Some home insurance policies exclude coverage from natural disasters. Check and inquire directly about the matter of coverage with your provider.
4. You go over to the next life.
If you’re the breadwinner, your family is left to fend for themselves.
Since they’re used to depending on your income, they may significantly downgrade their lifestyle. Everyone needs to cut back on food, clothing and utilities. Everyone stops attending school. Everyone needs to work and take on a lot of jobs.
If you’re not the breadwinner, your family’s still responsible to pay off your debts. That personal loan, that car loan or that house loan – your elderly parents, young siblings or non-working partner now carries its burden.

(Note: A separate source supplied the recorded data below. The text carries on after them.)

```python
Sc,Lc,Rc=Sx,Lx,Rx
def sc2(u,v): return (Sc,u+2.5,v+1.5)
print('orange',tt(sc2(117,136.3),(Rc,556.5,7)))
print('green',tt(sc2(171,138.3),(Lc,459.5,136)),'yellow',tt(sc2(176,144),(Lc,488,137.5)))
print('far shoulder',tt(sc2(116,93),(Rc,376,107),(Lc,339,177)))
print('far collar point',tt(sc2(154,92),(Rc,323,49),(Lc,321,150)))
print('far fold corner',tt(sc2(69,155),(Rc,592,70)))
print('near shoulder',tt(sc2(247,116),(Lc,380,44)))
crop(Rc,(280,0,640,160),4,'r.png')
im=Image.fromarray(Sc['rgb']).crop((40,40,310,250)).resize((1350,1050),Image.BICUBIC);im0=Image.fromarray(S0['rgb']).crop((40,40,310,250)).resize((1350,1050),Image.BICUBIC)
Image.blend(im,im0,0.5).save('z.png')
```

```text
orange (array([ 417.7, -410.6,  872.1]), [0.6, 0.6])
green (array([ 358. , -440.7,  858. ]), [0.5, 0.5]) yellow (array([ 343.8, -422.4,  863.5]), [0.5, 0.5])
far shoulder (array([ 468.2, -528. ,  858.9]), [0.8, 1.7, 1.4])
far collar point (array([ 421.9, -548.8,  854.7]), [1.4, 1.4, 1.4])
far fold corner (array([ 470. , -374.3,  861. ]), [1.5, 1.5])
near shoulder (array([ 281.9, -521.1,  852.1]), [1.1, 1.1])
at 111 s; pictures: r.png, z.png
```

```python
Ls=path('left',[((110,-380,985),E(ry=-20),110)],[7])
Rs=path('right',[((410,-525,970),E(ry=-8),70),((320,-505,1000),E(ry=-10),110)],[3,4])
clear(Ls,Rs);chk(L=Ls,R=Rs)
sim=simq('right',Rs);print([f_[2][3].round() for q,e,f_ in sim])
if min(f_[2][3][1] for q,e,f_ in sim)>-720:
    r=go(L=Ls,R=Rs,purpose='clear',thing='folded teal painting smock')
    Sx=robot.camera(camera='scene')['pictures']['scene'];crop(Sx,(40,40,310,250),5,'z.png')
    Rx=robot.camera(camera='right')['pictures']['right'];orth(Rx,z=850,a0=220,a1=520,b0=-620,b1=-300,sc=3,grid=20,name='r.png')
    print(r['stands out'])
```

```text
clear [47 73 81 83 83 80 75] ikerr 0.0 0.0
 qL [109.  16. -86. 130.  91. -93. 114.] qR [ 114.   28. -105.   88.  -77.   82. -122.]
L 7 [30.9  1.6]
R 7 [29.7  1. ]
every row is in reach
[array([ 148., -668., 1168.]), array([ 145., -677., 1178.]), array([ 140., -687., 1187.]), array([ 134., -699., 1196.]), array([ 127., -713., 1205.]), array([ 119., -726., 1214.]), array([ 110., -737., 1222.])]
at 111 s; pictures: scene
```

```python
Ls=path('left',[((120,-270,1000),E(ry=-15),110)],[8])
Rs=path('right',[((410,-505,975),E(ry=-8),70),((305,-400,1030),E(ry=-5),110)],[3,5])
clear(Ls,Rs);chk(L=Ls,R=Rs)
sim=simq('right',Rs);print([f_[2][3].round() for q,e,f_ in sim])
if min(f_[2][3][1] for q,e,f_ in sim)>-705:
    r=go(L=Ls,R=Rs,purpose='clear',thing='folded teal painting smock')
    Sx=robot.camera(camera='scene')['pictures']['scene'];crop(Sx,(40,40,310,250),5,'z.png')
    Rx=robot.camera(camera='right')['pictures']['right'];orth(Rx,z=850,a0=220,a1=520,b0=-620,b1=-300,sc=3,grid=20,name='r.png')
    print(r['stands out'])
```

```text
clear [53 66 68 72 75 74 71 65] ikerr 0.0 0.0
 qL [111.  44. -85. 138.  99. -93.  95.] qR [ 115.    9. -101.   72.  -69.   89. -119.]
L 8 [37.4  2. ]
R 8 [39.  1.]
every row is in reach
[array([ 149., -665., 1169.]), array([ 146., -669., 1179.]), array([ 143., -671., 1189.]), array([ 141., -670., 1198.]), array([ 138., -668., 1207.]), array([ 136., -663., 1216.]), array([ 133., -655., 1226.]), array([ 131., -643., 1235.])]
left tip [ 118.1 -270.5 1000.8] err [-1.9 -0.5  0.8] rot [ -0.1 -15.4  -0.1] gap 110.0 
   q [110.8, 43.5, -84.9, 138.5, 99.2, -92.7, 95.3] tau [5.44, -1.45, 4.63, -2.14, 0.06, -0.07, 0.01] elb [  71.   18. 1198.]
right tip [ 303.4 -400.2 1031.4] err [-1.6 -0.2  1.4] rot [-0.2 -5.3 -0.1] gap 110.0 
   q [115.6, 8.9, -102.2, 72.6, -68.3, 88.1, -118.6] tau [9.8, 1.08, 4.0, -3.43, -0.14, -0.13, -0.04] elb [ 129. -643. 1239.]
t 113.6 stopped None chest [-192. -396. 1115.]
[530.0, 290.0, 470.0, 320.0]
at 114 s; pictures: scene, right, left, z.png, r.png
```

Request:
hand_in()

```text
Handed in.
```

The people you left wouldn’t stop crying at your wake. Why?
It’s not because they miss you so much.
It’s because, in addition to the debts you left, they’re supposed to cover your funeral expenses, too. Kaya pala!
Are you okay with the thought that your loving family can suffer without you?
Prepare for it:
Get either term life insurance or variable unit-linked insurance.
Term life insurance is cheaper when you’re younger, but it’s pricier as you get older. Also, if nothing happens to you at the end of the term, you won’t get anything. At least buhay ka pa?
Variable unit-linked insurance is cost-effective in a way that what you deposit now is the same as what you deposit when you get older. Here, a part of your deposit is allotted for life insurance coverage (if you die too young.) Also, a part of your deposit is invested to accumulate interest to build you a sizable retirement fund (if you live too old.)
In the end, life is a journey of ups and downs.
What if nothing happens and you’re completely okay? Then, good for you.
But what if everything happens and you’re completely wiped out? Then at least you prepared in advance.
I don’t know about you, but I’d rather be over-prepared than not prepared at all.
You don’t want to take chances, do you?